Karena mempunyai kesamaan thypologi dan latar belakang, Syaikhul Islam Ali dianggap pilihan tepat sebagai walikota pengganti Bu Risma. Selain religius beliau juga matang dalam intelektual.
Surabaya adalah salah satu kota terbaik di Indonesia. Itu dibuktikan dgn banyaknya capaian prestasi yang didapat. baik tingkat nasional maupun internasional.
Pencapaian Kota Surabaya yang demikian tentu diraih atas kerjakeras semua pihak, salah satunya adalah sang pemimpin Kota yang saat ini dijabat oleh Tri Rismaharini. Selama 10 tahun masa kepemimpinannya sudah terlihat pencapaiannya.
Masalahnya, Konstitusi membatasi jabatan hanya 2 periode. Siapapun dan sehebat apapun seorang pemimpin di Indonesia harus tunduk pada konstitusi ini. Sehingga, ketika tahun 2020 Risma genap 10 tahun memimpin Kota Surabaya, pergantian adalah hal yang harus terjadi. Lalu adakah sosok setara dengan Risma? Jawabannya pasti ada. Tinggal bagaimana masyarakat jeli memilih dan belajar dari sejarah.
Sejarah Kejayaan Kota Surabaya sebenarnya tidak bisa dilepaskan dari Islam. Lebih spesifik lagi NU. Pada masa awal, Sunan Ampel menjadikan Kota Surabaya sebagai salah satu pusat pengembangan Islam di Jawa Timur. Bahkan makamnya pun ada di Surabaya.
Berlanjut pada sejarah paling penting dalam proses kemerdekaan Indonesia yakni Perlawanan sengit masyarakat Kota Surabaya melawan penjajahan Belanda pada 10 November yang kemudian menjadi dasar julukan Surabaya sebagai Kota Pahlawan.
Hari Pahlawan bagaimanapun tidak bisa dilepaskan dari peran NU sebagai salah satu pewaris dan yang menjadikan Walisongo sebagai role model dalam berdakwah. Melalui Rais Am NU, Syaikh Hasyim Asyari mengeluarkan resolusi Jihad yang salah satu isinya menyebut bahwa perlawanan terhadap penjajah adalah wujud Jihad.
Bagaimana dengan bukti yang ketiga? Bukti ketiga adalah adalah Walikota Surabaya saat ini, Tri Rismaharini. Ya, ternyata Tri Rismaharini adalah cicit pendiri NU, yakni Kiai Jayadi. Bahkan keluarga Risma menyimpan banyak peninggalan leluhurnya itu dan kemudian menyerahkan kepada Musium NU yang terletak di Jl. Gayungsari Surabaya.

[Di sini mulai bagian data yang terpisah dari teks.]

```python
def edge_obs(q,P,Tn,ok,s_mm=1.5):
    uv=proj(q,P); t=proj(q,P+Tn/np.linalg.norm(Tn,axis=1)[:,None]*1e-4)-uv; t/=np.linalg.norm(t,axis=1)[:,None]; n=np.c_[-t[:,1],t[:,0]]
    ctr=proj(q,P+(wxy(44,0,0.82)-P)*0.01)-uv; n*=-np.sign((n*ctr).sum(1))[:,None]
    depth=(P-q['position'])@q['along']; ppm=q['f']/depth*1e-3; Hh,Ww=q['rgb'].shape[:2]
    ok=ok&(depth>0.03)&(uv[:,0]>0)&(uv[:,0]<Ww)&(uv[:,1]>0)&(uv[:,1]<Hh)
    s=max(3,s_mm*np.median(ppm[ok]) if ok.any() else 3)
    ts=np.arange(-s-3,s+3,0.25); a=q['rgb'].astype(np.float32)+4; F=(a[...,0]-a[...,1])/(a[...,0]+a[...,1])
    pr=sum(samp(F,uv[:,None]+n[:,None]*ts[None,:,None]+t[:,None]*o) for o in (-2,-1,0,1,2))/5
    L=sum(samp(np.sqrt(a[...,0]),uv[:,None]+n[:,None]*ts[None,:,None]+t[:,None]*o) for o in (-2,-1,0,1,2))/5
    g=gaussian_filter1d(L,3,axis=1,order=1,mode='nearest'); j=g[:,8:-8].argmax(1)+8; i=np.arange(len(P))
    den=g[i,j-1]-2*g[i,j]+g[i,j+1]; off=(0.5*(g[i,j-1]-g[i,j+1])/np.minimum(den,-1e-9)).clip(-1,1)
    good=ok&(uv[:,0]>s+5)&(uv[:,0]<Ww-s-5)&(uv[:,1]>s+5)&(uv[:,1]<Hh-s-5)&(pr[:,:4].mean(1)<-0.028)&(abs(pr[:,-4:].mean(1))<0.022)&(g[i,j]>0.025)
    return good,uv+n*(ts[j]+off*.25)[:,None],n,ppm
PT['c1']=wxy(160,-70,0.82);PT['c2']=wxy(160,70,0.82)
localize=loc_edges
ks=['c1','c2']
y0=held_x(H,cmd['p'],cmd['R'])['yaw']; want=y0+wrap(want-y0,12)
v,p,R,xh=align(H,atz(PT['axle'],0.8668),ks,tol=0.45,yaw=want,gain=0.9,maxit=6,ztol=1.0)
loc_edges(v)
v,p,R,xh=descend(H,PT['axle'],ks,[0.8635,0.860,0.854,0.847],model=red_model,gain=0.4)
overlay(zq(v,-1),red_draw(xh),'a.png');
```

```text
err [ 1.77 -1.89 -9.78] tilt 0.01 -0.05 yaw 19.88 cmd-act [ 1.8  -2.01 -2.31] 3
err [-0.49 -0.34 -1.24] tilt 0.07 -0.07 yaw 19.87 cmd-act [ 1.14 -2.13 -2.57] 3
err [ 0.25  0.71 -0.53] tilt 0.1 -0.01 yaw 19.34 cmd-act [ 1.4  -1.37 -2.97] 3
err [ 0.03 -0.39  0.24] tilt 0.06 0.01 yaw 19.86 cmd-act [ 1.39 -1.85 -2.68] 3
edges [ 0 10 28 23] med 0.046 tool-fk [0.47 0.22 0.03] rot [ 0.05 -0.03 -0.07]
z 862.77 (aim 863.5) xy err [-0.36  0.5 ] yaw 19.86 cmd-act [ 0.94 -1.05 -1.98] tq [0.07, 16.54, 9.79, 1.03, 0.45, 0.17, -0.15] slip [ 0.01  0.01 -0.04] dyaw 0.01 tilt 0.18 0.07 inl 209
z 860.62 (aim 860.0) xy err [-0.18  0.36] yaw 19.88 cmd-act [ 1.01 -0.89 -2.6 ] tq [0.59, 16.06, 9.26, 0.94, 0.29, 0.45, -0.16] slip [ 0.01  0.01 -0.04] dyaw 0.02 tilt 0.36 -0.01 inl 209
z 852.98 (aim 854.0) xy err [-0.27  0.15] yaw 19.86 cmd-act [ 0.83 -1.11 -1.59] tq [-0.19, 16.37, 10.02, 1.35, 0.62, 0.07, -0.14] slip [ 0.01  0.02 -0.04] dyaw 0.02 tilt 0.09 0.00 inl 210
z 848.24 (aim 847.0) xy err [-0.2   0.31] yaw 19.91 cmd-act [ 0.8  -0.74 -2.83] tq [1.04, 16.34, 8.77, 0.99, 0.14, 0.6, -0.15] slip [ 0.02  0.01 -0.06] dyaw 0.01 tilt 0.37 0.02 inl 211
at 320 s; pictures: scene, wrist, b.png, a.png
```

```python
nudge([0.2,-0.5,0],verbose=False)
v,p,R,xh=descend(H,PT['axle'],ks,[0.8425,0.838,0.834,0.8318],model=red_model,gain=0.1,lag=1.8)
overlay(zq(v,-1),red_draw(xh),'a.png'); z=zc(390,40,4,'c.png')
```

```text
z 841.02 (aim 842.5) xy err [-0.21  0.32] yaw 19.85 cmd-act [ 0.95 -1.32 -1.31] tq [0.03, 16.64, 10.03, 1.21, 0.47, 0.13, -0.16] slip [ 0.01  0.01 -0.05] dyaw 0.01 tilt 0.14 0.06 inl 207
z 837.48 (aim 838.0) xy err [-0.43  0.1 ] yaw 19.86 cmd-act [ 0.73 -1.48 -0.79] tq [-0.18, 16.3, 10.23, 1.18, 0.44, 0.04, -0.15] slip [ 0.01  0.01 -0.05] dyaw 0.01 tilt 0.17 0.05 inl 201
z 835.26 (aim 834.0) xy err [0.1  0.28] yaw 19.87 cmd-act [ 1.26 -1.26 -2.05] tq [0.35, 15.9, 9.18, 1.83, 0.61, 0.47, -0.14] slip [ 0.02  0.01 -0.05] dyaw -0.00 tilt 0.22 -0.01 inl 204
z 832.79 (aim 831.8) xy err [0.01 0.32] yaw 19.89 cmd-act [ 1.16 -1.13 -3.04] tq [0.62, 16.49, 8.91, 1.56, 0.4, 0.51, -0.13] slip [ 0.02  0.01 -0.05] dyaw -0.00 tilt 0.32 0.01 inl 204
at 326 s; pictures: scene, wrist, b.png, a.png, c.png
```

Nah, fakta-fakta tersebut jika dilihat secara teliti dan jernih menunjukkan bagaimana Surabaya akan jaya apabila dipimpin oleh sosok religius yang berlakang belakang NU sebagai penerus perjuangan para wali.
Lalu apa hubungannya dengan Syaikhul Islam? Jawabannya sederhana. Syaikhul Islam adalah aktivis NU yang berasal dari keluarga yang sangat kental ke NU-annya. Selain putra dari kyai tersohor ( KH. Agus Ali Masyhuri ) Ia juga merupakan Politis muda ketepatan dari PKB yang pada pemilu 2014 dan 2019 meraih suara terbanyak di Dapil I, meliputi Surabaya-Sidoarjo.
Belajar pada fakta sejarah, rasa-rasanya memilih Syaikhul Islam untuk memimpin Kota Surabaya adalah pilihan yang tepat: pilihan yang tidak akan mengecewakan malah akan membanggakan dan memuaskan; kebanggan seperti ketika masyarakat Surabaya memilih mengikuti Resolusi Jihad yang dirasakan hingga hari ini dan meneruskan seperti ketika Risma memimpin Kota Surabaya. Wallahu A’lam bi Al-Shawab.